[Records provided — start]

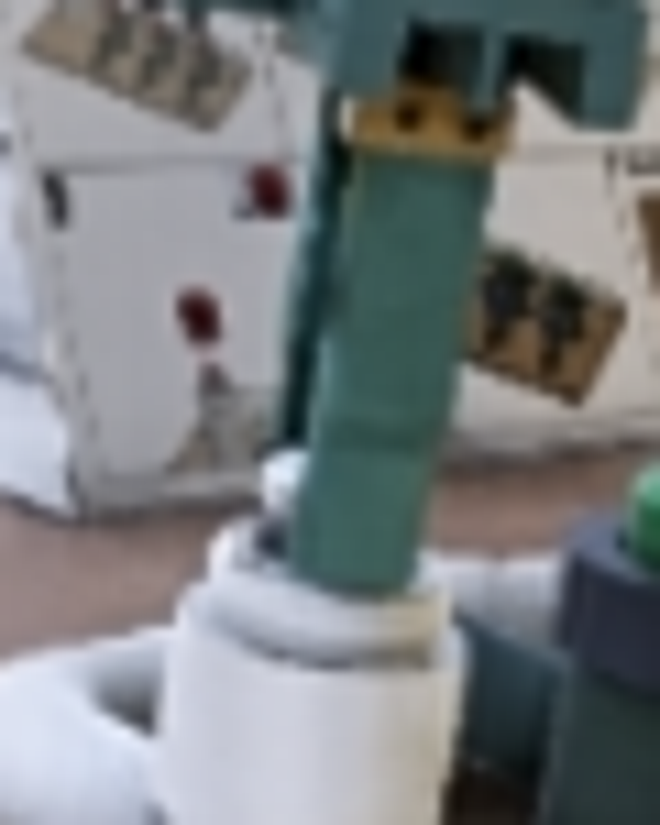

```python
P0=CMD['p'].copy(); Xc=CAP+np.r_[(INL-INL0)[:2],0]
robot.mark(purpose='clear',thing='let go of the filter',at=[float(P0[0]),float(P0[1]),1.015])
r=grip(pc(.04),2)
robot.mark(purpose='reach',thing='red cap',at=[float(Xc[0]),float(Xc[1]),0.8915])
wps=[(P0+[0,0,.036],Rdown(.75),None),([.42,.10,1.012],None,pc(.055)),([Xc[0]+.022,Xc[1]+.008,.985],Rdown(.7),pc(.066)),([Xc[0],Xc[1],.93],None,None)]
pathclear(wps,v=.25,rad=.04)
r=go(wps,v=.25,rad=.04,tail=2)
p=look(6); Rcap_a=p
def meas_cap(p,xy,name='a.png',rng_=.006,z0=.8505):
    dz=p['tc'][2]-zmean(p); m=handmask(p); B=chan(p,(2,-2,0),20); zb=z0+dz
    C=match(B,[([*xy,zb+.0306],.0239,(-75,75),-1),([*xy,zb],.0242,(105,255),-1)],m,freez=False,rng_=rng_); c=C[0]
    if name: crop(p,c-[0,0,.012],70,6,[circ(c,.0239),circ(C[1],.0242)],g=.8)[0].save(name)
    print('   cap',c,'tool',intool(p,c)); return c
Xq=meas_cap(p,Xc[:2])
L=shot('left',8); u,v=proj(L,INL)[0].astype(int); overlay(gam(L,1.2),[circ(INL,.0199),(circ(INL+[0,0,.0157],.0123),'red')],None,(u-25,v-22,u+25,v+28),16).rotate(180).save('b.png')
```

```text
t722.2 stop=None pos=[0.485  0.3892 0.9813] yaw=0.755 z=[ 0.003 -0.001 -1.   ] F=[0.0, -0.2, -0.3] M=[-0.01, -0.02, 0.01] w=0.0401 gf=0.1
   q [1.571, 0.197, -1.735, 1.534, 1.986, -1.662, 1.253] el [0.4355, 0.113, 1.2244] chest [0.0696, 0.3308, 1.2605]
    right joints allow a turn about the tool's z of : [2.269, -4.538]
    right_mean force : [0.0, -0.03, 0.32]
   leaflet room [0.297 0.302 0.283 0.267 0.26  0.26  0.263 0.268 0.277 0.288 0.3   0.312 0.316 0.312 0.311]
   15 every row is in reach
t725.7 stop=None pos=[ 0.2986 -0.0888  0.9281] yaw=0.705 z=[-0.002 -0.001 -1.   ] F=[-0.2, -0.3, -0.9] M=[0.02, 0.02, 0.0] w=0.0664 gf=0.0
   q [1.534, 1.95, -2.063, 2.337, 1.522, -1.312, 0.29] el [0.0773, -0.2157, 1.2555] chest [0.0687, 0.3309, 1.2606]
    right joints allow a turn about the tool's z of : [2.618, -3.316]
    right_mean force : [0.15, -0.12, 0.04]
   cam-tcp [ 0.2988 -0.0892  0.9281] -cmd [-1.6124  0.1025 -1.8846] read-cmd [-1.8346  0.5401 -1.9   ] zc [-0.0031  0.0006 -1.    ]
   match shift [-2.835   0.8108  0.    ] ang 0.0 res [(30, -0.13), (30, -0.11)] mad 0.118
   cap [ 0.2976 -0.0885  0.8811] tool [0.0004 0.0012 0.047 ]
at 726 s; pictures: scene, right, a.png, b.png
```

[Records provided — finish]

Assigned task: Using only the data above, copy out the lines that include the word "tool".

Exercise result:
    print('   cap',c,'tool',intool(p,c)); return c
    right joints allow a turn about the tool's z of : [2.269, -4.538]
    right joints allow a turn about the tool's z of : [2.618, -3.316]
   cap [ 0.2976 -0.0885  0.8811] tool [0.0004 0.0012 0.047 ]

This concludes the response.